Following is text of British memorandum:
“Questions for consideration with respect to the proposed appeal by Thailand to the United Nations.
- 1.
- Should the appeal go direct to a special session of the General Assembly or should it go first to the Security Council and then to the General Assembly in accordance with the United Action for Peace procedure?
- 2.
(a) How should the problem of Chinese representation bo handled?
(b) What, if any, governments or authorities would be invited to participate in the debates in the Security Council and the General Assembly? Possible claims to appear by Laos, Cambodia, Viet-Nam and Viet-Minh, should be considered.
- 3.
(a) What should be the exact terms of the draft resolution? For example, consideration should be given to phrase “the general area of Thailand”? What areas should the sub-commission visit?

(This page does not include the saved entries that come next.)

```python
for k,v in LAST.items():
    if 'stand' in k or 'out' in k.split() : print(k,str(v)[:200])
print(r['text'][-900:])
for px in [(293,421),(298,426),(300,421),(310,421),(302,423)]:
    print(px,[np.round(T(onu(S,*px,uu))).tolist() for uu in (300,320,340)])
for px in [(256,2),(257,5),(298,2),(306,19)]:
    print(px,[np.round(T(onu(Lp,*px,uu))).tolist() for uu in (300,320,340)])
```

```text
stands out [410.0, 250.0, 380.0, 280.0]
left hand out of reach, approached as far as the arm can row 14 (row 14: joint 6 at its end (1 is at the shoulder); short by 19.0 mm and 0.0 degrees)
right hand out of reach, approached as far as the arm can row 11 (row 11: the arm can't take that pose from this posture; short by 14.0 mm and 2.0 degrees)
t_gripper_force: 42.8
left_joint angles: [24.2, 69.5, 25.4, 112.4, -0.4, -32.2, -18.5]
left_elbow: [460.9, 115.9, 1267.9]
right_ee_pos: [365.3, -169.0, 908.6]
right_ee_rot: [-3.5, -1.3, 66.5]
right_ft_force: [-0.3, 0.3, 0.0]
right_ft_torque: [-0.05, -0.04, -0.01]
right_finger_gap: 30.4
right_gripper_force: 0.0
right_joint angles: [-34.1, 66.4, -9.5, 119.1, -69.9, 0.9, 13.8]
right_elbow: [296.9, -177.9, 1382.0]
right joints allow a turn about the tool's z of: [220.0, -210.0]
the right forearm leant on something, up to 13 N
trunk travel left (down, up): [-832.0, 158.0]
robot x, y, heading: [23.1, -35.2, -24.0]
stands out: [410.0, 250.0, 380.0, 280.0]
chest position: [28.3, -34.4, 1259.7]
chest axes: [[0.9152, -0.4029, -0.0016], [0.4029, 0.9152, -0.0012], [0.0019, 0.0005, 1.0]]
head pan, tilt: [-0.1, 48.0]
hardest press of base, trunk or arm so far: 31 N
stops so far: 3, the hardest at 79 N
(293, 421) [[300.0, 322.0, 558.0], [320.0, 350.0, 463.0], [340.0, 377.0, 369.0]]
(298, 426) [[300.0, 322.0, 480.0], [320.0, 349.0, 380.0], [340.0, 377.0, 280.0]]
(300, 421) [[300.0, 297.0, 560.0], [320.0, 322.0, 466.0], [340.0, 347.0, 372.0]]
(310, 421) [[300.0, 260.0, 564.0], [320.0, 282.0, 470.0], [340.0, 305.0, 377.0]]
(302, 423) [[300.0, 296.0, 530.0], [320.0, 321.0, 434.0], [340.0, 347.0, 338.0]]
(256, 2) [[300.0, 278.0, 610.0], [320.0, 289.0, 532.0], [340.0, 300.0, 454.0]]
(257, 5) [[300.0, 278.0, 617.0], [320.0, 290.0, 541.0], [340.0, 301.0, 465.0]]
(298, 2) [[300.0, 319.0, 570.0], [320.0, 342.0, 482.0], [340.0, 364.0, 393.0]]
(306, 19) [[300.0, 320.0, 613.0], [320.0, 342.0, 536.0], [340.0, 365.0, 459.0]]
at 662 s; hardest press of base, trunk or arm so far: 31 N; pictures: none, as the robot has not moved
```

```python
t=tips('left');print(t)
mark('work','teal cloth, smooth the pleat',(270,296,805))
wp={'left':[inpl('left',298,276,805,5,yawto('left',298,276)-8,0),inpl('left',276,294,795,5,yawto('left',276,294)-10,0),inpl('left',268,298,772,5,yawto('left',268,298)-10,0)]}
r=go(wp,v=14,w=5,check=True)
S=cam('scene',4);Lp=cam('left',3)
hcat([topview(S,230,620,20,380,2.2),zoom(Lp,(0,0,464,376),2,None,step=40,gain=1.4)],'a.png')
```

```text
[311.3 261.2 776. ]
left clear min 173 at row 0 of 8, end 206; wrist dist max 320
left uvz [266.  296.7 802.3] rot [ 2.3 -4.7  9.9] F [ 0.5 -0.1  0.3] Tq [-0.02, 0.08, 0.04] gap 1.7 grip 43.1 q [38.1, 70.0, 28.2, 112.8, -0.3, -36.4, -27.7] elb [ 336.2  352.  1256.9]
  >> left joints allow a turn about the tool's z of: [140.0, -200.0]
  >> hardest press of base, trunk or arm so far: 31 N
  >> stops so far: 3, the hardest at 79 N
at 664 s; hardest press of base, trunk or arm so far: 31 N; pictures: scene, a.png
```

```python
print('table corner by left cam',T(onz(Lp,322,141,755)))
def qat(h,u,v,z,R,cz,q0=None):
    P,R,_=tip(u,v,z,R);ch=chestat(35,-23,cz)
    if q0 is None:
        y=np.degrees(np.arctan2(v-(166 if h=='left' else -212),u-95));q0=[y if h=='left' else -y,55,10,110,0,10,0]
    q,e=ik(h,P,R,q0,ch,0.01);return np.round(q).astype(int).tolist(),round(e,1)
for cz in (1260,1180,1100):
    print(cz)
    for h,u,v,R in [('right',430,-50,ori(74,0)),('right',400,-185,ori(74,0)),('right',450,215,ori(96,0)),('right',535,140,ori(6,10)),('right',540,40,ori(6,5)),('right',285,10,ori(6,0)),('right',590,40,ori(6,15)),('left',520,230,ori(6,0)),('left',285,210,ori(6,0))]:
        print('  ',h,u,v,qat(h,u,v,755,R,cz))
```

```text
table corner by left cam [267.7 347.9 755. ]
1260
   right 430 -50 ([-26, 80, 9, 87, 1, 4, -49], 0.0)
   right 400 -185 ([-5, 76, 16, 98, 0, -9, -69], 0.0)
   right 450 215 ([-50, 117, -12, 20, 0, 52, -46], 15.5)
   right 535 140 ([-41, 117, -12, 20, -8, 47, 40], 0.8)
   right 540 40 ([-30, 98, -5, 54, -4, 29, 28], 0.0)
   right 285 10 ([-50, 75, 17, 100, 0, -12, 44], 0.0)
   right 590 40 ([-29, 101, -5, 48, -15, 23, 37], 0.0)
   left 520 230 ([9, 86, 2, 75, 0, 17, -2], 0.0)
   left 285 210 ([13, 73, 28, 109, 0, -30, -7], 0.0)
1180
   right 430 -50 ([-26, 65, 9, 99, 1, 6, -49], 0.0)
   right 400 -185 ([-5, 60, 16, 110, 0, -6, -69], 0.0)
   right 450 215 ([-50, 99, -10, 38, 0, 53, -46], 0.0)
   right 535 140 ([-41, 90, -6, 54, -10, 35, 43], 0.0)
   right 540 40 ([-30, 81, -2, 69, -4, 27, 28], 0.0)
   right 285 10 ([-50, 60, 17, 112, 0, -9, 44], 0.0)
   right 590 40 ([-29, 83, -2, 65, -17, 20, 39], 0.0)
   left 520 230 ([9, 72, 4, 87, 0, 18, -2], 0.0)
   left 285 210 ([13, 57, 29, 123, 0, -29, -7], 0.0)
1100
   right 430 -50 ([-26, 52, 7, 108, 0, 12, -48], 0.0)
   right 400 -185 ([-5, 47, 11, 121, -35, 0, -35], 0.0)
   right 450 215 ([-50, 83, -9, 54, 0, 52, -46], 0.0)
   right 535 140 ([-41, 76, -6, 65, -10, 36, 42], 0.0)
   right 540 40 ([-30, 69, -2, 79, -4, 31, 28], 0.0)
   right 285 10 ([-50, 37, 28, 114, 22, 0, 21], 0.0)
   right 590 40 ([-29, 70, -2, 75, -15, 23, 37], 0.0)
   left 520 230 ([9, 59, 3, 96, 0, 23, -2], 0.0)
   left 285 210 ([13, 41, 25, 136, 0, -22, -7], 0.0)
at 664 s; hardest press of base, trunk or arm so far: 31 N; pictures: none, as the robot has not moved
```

(b) Would the proposed composition of the sub-commission—India, New Zealand, Pakistan, Sweden and Uruguay—be satisfactory or feasible? If not, what should be its composition?
- 4.
- What votes in support of the draft resolution would there be in the Security Council and the General Assembly? Would there be a sufficient majority in the latter?
- 5.
- Would it be possible to control the debates especially in the General Assembly?
- 6.
- What would be the effect of the debates on the position in Indo-China and on the Geneva Conference?
- 7.
- What would be the relations between the functions of the subcommission and any agreement on Indo-China that may emerge from the Geneva Conference?
- 8.
- What would be the timing of proceedings in the United Nations, especially in relation to the Geneva Conference?”